Michigan Department of Insurance Gets New Fraud-Fighting Unit
The Michigan Department of Insurance and Financial Services (DIFS) will have more resources to fight insurance and financial services fraud after Gov. Scott Walker issued an executive order creating a new anti-fraud unit within the DIFS.
The agency said the new unit will strengthen the agency’s efforts to investigate and prosecute fraud in the insurance and financial services sectors.
Since March, when DIFS launched a new webpage, www.mi.gov/InsuranceFraud, which enables consumers and the insurance industry to report fraud, regulators have received 167 fraud complaints from consumers and 68 complaints from the industry. The National Association of Insurance Commissioners last year received 3,453 suspected insurance fraud complaints from Michigan, according to the DIFS.

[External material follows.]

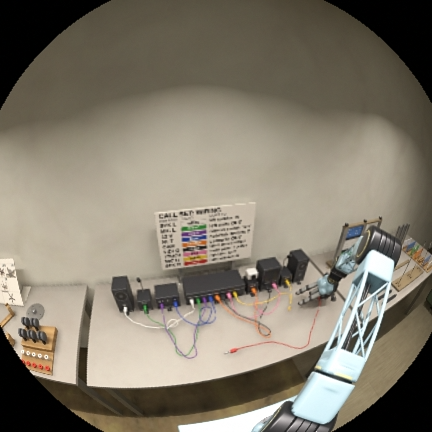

“The Department is pleased that the Governor sees the value of placing an anti-fraud unit within the Department of Insurance and Financial Services,” DIFS Director Patrick McPharlin in a statement released by his office. “Insurance fraud touches all consumers and is not a victimless crime. Insurance fraud schemes vary from the simple to the extremely complex. With this Executive Order, DIFS can more aggressively engage in crime fighting efforts.”
The executive order empowers DIFS to conduct more thorough and comprehensive background checks, and to coordinate and collaborate with other law enforcement agencies to investigate and prosecute fraudulent and criminal activities in the insurance and financial services sectors, the regulatory organization said.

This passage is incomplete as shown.